治療としては、認知行動療法(CBT)を用いて、思考の癖(「完璧にやらなければ」「今すぐ解決しなければ」)を整え、やることとやらないことの線引きを一緒に練習しました。必要に応じて、脳の興奮を落ち着かせる漢方薬(半夏厚朴湯など)や、短期の抗不安薬・睡眠薬も併用しました。
診療の進め方:
継続的な診療とカウンセリングを組み合わせながら、思考の癖・睡眠・仕事の負担を一緒に整理していきます。必要に応じて漢方薬・HRT の追加を検討し、経過確認を通じて必要な調整を行います。
※症状の程度・治療の反応には個人差があります。
なぜ、薬だけでは足りないのか
「不安感」の背景には、ホルモンの変化だけでなく、思考の癖、生活のリズム、栄養状態、そして心身の負担のかかり方など、いくつもの要因が重なっています。
ホルモンのゆらぎには、お薬が届きます。しかし、思考の癖や生活の負担、栄養不足には、お薬だけでは届きません。だから、薬を使っていても「なんとなく不安が残る」「気持ちの余裕が戻らない」という状態が起こりやすいのです。
ビバエルでは、薬に加えて、食事・生活・心まで含めた"あなた全部"を診ることを大切にしています。栄養行動療法で脳と体の土台を整え、認知行動療法(CBT)ベースのカウンセリングで思考の癖と役割の境界線を一緒に整えていきます。
日常ケアのポイント
毎日の生活の中でできるケアは、症状の緩和と予防に役立ちます。無理のない範囲で少しずつ取り入れてみましょう。

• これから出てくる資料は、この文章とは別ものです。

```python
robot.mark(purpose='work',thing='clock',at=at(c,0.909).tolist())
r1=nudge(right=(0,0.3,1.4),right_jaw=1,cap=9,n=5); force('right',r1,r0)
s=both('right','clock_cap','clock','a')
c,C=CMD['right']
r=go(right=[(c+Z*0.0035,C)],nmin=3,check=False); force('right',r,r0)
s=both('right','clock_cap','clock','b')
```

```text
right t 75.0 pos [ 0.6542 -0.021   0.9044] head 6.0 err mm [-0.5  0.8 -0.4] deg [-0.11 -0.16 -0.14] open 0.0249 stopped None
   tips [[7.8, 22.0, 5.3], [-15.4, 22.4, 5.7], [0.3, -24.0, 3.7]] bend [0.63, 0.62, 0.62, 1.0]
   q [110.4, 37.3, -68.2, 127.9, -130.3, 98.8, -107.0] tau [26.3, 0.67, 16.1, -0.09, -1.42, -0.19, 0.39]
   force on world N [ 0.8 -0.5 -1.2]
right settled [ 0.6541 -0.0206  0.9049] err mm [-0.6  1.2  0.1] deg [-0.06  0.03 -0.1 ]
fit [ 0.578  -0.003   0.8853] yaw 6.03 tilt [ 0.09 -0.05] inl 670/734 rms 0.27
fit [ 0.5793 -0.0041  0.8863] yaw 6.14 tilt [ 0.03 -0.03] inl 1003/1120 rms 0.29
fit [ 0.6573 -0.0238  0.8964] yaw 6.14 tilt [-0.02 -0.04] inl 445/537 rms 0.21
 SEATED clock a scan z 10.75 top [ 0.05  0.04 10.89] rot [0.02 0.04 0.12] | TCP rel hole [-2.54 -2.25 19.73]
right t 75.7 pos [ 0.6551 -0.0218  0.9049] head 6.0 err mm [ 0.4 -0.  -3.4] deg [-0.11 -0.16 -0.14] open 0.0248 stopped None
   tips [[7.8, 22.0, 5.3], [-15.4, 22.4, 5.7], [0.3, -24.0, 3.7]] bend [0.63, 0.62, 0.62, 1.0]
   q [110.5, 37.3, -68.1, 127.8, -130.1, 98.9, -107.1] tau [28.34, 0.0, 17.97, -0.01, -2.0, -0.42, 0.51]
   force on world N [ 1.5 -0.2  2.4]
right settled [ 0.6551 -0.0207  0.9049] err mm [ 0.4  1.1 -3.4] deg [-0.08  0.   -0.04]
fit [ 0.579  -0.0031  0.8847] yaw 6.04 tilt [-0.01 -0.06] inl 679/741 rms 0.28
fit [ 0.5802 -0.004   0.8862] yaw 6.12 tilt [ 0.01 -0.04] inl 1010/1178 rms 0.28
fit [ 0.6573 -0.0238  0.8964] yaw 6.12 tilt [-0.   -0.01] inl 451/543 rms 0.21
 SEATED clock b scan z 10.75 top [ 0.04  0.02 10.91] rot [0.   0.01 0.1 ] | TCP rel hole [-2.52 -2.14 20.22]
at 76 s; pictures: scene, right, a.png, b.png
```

- 朝日を浴びる時間をつくる:朝の光は体内時計を整え、セロトニンの分泌を促します。カーテンを開けて朝食を摂る習慣から
- 深呼吸・4-7-8呼吸法:4秒吸って7秒止めて8秒吐く。副交感神経が優位になり、不安の身体反応を落ち着かせます
- タンパク質・鉄・ビタミンB群を意識した食事:脳内神経伝達物質の材料。特に鉄不足は不安を強めるため、注意
- 「今日やらないこと」を先に決める:やることリストより「やらないことリスト」。境界線を引く練習
- カフェイン・アルコールを控えめに:カフェインは不安を増強し、アルコールは睡眠の質を落とします
- 不安の記録をつける:「いつ・どんな場面で・何を考えて不安になったか」を書き出すと、パターンが見えてきます
オンライン診療だからこそできること
「不安な状態で外出するのがつらい」「病院の待合室が怖い」「相談するほどではないかも」——そんな気持ちを抱える方も多くいらっしゃいます。当院のオンライン診療は、こうした「診察室に行くまでのハードル」が高い状態にこそ向き合うための場所です。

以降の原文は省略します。